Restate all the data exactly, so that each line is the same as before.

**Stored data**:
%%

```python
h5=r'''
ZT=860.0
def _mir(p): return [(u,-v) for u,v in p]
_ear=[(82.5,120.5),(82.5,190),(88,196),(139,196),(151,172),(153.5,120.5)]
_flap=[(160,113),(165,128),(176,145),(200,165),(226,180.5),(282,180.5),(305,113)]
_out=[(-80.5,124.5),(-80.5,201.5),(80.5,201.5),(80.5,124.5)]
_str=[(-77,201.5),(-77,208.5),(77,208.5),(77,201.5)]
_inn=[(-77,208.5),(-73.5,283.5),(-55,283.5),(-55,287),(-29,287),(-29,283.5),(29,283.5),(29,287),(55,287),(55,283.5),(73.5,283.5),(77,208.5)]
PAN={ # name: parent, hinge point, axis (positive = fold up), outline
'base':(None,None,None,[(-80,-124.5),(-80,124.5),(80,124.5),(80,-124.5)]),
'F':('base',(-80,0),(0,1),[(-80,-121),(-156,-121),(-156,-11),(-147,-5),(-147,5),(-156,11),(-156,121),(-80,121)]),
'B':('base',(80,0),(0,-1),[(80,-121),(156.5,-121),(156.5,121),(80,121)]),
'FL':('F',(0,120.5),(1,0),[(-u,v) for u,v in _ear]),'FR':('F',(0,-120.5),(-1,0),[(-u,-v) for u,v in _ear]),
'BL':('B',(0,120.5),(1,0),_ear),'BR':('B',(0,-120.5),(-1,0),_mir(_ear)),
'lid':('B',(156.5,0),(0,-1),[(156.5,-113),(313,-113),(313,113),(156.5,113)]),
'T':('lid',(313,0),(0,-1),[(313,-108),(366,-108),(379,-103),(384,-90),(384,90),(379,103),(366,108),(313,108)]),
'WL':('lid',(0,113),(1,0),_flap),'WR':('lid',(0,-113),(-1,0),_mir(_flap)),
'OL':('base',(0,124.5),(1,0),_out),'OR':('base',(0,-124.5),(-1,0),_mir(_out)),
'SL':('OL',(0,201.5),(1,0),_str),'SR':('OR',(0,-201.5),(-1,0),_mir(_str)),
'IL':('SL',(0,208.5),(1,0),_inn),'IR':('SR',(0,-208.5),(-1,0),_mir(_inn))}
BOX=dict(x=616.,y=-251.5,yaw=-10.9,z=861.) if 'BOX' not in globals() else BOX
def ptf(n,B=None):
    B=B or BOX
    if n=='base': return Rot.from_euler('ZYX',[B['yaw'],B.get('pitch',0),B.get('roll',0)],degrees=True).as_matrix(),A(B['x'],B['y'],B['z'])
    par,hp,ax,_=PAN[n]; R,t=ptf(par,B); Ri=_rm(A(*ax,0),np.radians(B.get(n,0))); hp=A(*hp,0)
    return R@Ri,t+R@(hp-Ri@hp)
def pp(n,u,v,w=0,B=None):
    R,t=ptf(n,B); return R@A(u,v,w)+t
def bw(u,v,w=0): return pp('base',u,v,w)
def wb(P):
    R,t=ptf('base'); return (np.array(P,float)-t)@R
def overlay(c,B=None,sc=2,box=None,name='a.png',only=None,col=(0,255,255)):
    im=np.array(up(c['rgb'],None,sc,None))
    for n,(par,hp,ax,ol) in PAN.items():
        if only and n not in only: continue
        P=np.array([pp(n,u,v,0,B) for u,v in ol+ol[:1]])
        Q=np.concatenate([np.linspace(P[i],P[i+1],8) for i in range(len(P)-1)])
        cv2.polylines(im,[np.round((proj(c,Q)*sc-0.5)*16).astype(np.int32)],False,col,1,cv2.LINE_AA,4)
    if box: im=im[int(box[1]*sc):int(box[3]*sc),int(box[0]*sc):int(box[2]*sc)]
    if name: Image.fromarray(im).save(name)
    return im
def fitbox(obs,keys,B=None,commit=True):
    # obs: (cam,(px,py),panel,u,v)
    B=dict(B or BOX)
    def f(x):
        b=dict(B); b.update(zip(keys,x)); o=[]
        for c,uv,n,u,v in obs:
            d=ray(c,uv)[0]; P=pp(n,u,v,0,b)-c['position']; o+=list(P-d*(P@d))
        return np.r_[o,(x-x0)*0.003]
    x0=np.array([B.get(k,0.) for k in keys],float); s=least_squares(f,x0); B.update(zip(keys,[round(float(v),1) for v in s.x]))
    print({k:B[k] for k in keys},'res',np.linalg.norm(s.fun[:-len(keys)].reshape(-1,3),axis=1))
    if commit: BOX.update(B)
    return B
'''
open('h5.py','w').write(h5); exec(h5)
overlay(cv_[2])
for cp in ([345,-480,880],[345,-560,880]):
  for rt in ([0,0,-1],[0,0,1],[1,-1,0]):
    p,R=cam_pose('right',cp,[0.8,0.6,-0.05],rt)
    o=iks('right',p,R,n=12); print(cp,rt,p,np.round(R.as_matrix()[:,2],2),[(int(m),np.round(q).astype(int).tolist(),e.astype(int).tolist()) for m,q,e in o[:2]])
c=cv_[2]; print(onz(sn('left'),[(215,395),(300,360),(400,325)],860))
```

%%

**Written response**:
```python
h5=r'''
ZT=860.0
def _mir(p): return [(u,-v) for u,v in p]
_ear=[(82.5,120.5),(82.5,190),(88,196),(139,196),(151,172),(153.5,120.5)]
_flap=[(160,113),(165,128),(176,145),(200,165),(226,180.5),(282,180.5),(305,113)]
_out=[(-80.5,124.5),(-80.5,201.5),(80.5,201.5),(80.5,124.5)]
_str=[(-77,201.5),(-77,208.5),(77,208.5),(77,201.5)]
_inn=[(-77,208.5),(-73.5,283.5),(-55,283.5),(-55,287),(-29,287),(-29,283.5),(29,283.5),(29,287),(55,287),(55,283.5),(73.5,283.5),(77,208.5)]
PAN={ # name: parent, hinge point, axis (positive = fold up), outline
'base':(None,None,None,[(-80,-124.5),(-80,124.5),(80,124.5),(80,-124.5)]),
'F':('base',(-80,0),(0,1),[(-80,-121),(-156,-121),(-156,-11),(-147,-5),(-147,5),(-156,11),(-156,121),(-80,121)]),
'B':('base',(80,0),(0,-1),[(80,-121),(156.5,-121),(156.5,121),(80,121)]),
'FL':('F',(0,120.5),(1,0),[(-u,v) for u,v in _ear]),'FR':('F',(0,-120.5),(-1,0),[(-u,-v) for u,v in _ear]),
'BL':('B',(0,120.5),(1,0),_ear),'BR':('B',(0,-120.5),(-1,0),_mir(_ear)),
'lid':('B',(156.5,0),(0,-1),[(156.5,-113),(313,-113),(313,113),(156.5,113)]),
'T':('lid',(313,0),(0,-1),[(313,-108),(366,-108),(379,-103),(384,-90),(384,90),(379,103),(366,108),(313,108)]),
'WL':('lid',(0,113),(1,0),_flap),'WR':('lid',(0,-113),(-1,0),_mir(_flap)),
'OL':('base',(0,124.5),(1,0),_out),'OR':('base',(0,-124.5),(-1,0),_mir(_out)),
'SL':('OL',(0,201.5),(1,0),_str),'SR':('OR',(0,-201.5),(-1,0),_mir(_str)),
'IL':('SL',(0,208.5),(1,0),_inn),'IR':('SR',(0,-208.5),(-1,0),_mir(_inn))}
BOX=dict(x=616.,y=-251.5,yaw=-10.9,z=861.) if 'BOX' not in globals() else BOX
def ptf(n,B=None):
    B=B or BOX
    if n=='base': return Rot.from_euler('ZYX',[B['yaw'],B.get('pitch',0),B.get('roll',0)],degrees=True).as_matrix(),A(B['x'],B['y'],B['z'])
    par,hp,ax,_=PAN[n]; R,t=ptf(par,B); Ri=_rm(A(*ax,0),np.radians(B.get(n,0))); hp=A(*hp,0)
    return R@Ri,t+R@(hp-Ri@hp)
def pp(n,u,v,w=0,B=None):
    R,t=ptf(n,B); return R@A(u,v,w)+t
def bw(u,v,w=0): return pp('base',u,v,w)
def wb(P):
    R,t=ptf('base'); return (np.array(P,float)-t)@R
def overlay(c,B=None,sc=2,box=None,name='a.png',only=None,col=(0,255,255)):
    im=np.array(up(c['rgb'],None,sc,None))
    for n,(par,hp,ax,ol) in PAN.items():
        if only and n not in only: continue
        P=np.array([pp(n,u,v,0,B) for u,v in ol+ol[:1]])
        Q=np.concatenate([np.linspace(P[i],P[i+1],8) for i in range(len(P)-1)])
        cv2.polylines(im,[np.round((proj(c,Q)*sc-0.5)*16).astype(np.int32)],False,col,1,cv2.LINE_AA,4)
    if box: im=im[int(box[1]*sc):int(box[3]*sc),int(box[0]*sc):int(box[2]*sc)]
    if name: Image.fromarray(im).save(name)
    return im
def fitbox(obs,keys,B=None,commit=True):
    # obs: (cam,(px,py),panel,u,v)
    B=dict(B or BOX)
    def f(x):
        b=dict(B); b.update(zip(keys,x)); o=[]
        for c,uv,n,u,v in obs:
            d=ray(c,uv)[0]; P=pp(n,u,v,0,b)-c['position']; o+=list(P-d*(P@d))
        return np.r_[o,(x-x0)*0.003]
    x0=np.array([B.get(k,0.) for k in keys],float); s=least_squares(f,x0); B.update(zip(keys,[round(float(v),1) for v in s.x]))
    print({k:B[k] for k in keys},'res',np.linalg.norm(s.fun[:-len(keys)].reshape(-1,3),axis=1))
    if commit: BOX.update(B)
    return B
'''
open('h5.py','w').write(h5); exec(h5)
overlay(cv_[2])
for cp in ([345,-480,880],[345,-560,880]):
  for rt in ([0,0,-1],[0,0,1],[1,-1,0]):
    p,R=cam_pose('right',cp,[0.8,0.6,-0.05],rt)
    o=iks('right',p,R,n=12); print(cp,rt,p,np.round(R.as_matrix()[:,2],2),[(int(m),np.round(q).astype(int).tolist(),e.astype(int).tolist()) for m,q,e in o[:2]])
c=cv_[2]; print(onz(sn('left'),[(215,395),(300,360),(400,325)],860))
```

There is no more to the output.